PERCOBAAN KONSOLIDASI TANAH SNI 6424-2008

    


Pada umumnya, dalam mendesain suatu bangunan air diperlukan parameter-parameter tanah yang digunakan dalam perhitungan dan analisis, khusus untuk tanah ekspensif yang mempunyai sifat mudah mengembang dan menyusut diperlukan parameter-parameter persentase pengembangan dan tekanan pengembangan. Tujuan metode ini adalah untuk memperoleh parameter kompressibilitas dan kecepatan konsolidasi tanah. Data ini digunakan untuk membuat perhitungan, baik kecepatan penurunan maupun penurunan total satu bangunan (struktur) ataupun timbunan.

Peralatan yang digunakan

Alat pengeluar sampel dari tabung (Extruder)

Satu set alat konsolidasi

Cincin penahan dan sekrup

Cincin cetak benda uji dengan ketentuan

Berdiameter minimal 50 mm, atau minimal 5 mm lebih kecil daripada tabung benda uji bila dikeluarkan dengan alat pengeluar benda uji Cincin harus kaku sehingga benda uji yang diberi tekanan tidak mengubah diameter cincin melebihi 0,03 % dari diameter cincin

Batu berpori dengan ketentuan :

Terbuat dari silikon carbide, aluminium oksida atau logam lain yang tida berkarat jika bersentuhan dengan benda uji.
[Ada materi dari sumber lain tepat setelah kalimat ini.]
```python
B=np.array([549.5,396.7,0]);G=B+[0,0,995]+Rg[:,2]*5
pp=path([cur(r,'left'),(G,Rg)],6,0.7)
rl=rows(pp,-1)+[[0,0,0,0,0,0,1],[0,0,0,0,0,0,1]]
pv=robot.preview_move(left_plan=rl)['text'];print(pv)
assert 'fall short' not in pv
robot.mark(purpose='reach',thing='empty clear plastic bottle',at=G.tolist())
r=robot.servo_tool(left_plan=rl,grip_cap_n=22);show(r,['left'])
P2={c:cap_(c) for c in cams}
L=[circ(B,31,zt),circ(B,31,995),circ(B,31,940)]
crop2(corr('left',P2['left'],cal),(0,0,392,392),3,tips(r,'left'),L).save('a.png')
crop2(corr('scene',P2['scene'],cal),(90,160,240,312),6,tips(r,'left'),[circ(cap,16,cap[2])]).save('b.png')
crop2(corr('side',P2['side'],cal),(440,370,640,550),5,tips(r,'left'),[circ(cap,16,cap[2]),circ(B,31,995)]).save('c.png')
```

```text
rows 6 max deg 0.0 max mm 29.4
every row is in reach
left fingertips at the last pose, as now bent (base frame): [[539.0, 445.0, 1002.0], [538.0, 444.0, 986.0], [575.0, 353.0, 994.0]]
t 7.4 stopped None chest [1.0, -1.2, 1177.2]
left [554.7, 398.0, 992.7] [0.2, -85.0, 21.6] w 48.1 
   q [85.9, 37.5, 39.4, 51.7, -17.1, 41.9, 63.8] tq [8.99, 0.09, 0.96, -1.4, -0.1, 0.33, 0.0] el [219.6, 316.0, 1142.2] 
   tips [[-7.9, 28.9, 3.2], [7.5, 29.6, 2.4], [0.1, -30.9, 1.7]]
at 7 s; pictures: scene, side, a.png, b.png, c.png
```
Harus bersih, utuh dan bebas dari retakan Berdiameter 0,2 – 0,5 mm lebih kecil daripada diameter cincin cetak benda uji

Neraca o’haus dengan ketelitian 0,01 gr

Spatula

Dyal meter

Oven

Stop Watch

Beban-beban

Persiapan Pelaksanaan

Dalam pengujian ini, tanah yang digunakan adalah tanah yang diambil dari pengeboran tanah (Hand Boring) yang terdapat di dalam tabung.Sebelum contoh dikeluarkan dari tabung, ujungnya diratakan dulu dengan jalan mengeluarkan contoh 1 – 2 cm, kemudian dipotong dengan pisau.Permukaan ujung contoh harus rata dan tegak lurus sumbu benda uji, dengan menggunakan cincin yang dimasukan contoh tanah.Perataan harus dilakukan dengan hati-hati sehingga tidak menekan benda uji.

Langkah kerja

Benda uji dan cincin ditimbang dengan ketelitian 0,01 gr.

Batu berpori ditempatkan di bagian atas dan bawah cincin,sehingga benda uji yang sudah dilapisi dengan kertas saring terapit oleh dua buah batu pori, lalu masukkan ke dalam sel konsolidasi.

Sel konsolidasi yang sudah berisi benda uji diletakkan pada alat konsolidasi, sehingga bagian yang runcing dari pelat penumpu menyentuh tepat pada alat pembeban.

Kedudukan arloji diatur, kemudian dibaca dan dicatat.

Beban pertama dipasang sehingga tekanan pada benda uji sebesar 0,25 kg/cm2, kemudian arloji dibaca pada saat-saat : 9,6”; 21,6”; 38,4”; 1’; 2 ¼’; 4’; 9’; 16’; 25’; 36’; dan 49’. Beban ini dibiarkan bekerja sampai pembacan arloji tetap, biasanya cukup sampai 24 jam. Sesudah 1 menit  pembacaan, sel konsolidasi diisi air.

Untuk beban-beban selanjutnya dilakukan cara yang sama. Beban-beban

tersebut harus menimbulkan tekanan normal terhadap benda uji masing masing sebesar : 0,25; 0,50; 1,0; 2,0; dan 4,0 kg/cm2.

Setelah pembebanan maksimum dan sudah menunjukan pembacaan tetap pembebanan dikurangi dalam 2 langkah yaitu 4,0 dan ¼ kg/cm2 (BebanRebound). Pada waktu beban dikurangi setiap pembeban harus dibiarkanbekerja sekurang kurangnya selama 5 jam. Arloji penunjuk hanya perlu dibaca sesudah 5 jam sesaat beban belum dikurangi lagi.

Segera, setelah pembacaan terakhir dicatat, cincin dan benda uji dikeluarkan dari sel konsolidasi dan ambil batu pori tersebut dari permukaan atas dan bawah dari benda uji lalu dikeringkan.

Benda uji dikeluarkan dari cicin, masukan dalam oven dan tentukan berat keringnya.